"Our Field is the World". Geographical Societies in International Comparison, 1821-1914.

Ute Wardenga (SFB 1199 & IfL), Maximilian Georg (IfL)

Publication Date

May 2020

Publisher

Springer

Language

English

Type

Book Chapter

Edited Volume

Decolonising and Internationalising Geography: Essays in the History of Contested Science

Editors

Bruno Schelhaas, Federico Ferretti, André Reyes Novaes and Marcella Schmidt di Friedberg

Pages

67-79

Additional Information

Abstract

As associations for the promotion and dissemination of geographical knowledge, Geographical Societies were the institutional basis of geography for the larger part of the “long” nineteenth century. Before 1914, up to 170 such Societies existed in all inhabited continents. Most historiographical research has focused on Geographical Societies in capital cities and/or dealt with them as being inside the “containers” of their respective nation-states, and as if they existed and operated in independence and isolation from one another. By contrast, in a research project launched in 2015/16 at the Leibniz Institute for Regional Geography (IfL), Leipzig, within the framework of the Leipzig Collaborative Research Centre (SFB) 1199 “Processes of Spatialization under the Global Condition”, we seek to identify connections and draw comparisons among 34 Geographical Societies from all continents and of 13 languages, including Societies from minor cities and countries. Our data comes from the Societies’ yearly journals, which we record with a standardized method that we have developed. From a Society’s proceedings, we gather, rather qualitatively, its organizational structure including its networking with other Geographical Societies; from the geographical articles in its journal, we gather, rather quantitatively through codes, the Society’s subjects (e.g. “physical geography”: “geology”; or “human geography”: “economy”), and world areas (e.g. “Africa, West”, or “Polar Regions, South”) of interest. For each Society, we thus obtain a profile reflecting its structure, activities, interests and evolution. Each profile may be explained by the Society’s local and historical context (e.g. French colonialism; Czech nationalism), and further understood through the theoretical concepts of our Collaborative Research Centre: each Society “spatialized” the world into certain “spatial formats”, which then made up a certain “spatial order”. By negotiating modes of dealing with a globalized world, the Geographical Societies thus contributed to the professionalization of geography.

Biographical Note

Ute Wardenga (SFB 1199 & Leibniz-Institut für Länderkunde, Leipzig, Germany)
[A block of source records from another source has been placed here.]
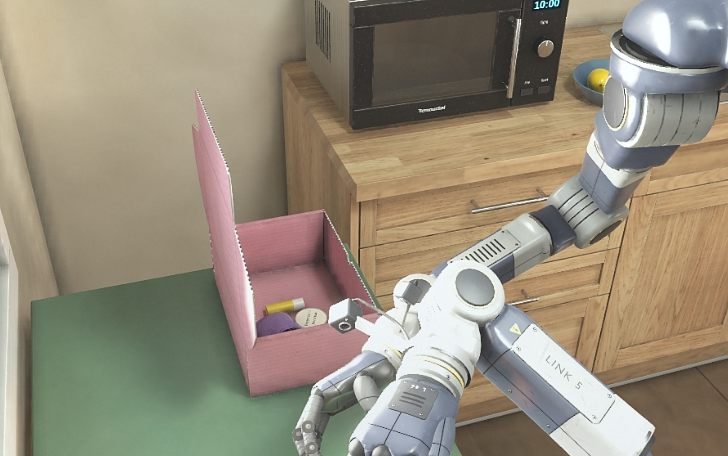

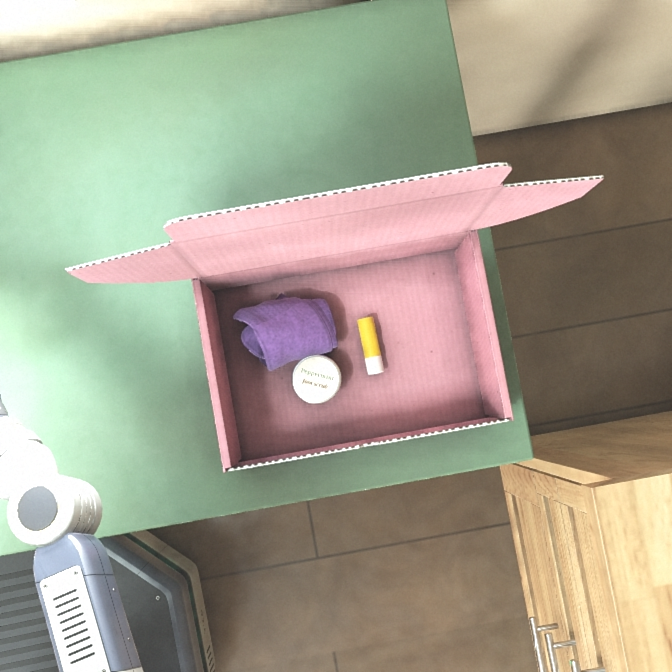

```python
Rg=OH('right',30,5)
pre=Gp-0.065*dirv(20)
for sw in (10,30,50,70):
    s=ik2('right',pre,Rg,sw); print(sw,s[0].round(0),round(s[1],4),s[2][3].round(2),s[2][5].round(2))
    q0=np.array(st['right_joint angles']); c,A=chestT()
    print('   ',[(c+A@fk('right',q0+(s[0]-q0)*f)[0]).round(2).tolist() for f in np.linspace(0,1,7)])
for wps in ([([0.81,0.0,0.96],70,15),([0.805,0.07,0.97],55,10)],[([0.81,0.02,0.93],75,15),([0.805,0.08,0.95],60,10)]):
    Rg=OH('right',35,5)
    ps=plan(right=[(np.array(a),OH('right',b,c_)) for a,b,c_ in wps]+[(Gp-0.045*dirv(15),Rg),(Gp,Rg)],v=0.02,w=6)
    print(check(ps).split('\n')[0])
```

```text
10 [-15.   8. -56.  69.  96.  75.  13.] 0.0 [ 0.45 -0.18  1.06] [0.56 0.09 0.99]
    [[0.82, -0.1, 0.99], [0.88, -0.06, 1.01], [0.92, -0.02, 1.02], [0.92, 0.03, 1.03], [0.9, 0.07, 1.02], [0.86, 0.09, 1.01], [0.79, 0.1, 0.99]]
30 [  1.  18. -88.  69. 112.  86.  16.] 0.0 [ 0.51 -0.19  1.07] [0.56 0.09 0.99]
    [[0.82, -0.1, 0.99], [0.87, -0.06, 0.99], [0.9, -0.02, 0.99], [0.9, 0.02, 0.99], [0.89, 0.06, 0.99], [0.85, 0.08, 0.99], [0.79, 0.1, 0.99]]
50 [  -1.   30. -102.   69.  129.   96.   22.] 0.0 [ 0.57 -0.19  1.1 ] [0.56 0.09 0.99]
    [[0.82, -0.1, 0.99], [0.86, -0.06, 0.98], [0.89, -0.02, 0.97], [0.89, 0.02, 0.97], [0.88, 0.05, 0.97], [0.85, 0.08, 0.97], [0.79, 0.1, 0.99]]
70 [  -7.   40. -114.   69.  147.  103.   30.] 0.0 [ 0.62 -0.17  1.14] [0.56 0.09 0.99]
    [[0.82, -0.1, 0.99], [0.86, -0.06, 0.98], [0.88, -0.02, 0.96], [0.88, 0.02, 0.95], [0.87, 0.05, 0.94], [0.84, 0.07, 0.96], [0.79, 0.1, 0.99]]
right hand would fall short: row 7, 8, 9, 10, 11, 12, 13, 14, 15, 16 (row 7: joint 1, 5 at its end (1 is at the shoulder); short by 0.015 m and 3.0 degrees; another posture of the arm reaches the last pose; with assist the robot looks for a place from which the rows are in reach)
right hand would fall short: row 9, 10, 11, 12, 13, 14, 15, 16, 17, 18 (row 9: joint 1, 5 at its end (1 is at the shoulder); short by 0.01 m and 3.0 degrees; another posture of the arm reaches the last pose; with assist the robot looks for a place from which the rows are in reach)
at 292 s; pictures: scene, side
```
Ute Wardenga is an honorary professor of global studies at Leipzig University (Germany) and serves on the executive boards of the Centre for Area Studies and the Graduate School Global and Area Studies. Since 2012, she has been the deputy director of the Leibniz Institute for Regional Geography in Leipzig where she coordinates the research group “History and Geography”. Ute Wardenga’s current research interests focus on geography as a space-related practice in the process of globalization and in this regard leads the SFB project C1, which compares international histories of geographical societies since the early 19th century. Most recently, she has co-directed the research project entitled “Digital Atlas of Geopolitical Imaginaries of Eastern Central Europe”, which explored the impact of cartographic and mass media representations of space in Eastern Central Europe since 1989.

Maximilian Georg (Leibniz-Insititut für Länderkunde, Leipzig, Germany)

Maximilian Georg is since 2013 a researcher at IfL in Leipzig with the research area of Historical Geography. He studied European Cultures with focus on History in Luxembourg and France. From 2013 until 2021 he made his PhD at the Graduate School “Global and Area Studies” at Leipzig University. His main focus is now lying on global History and History of Geography.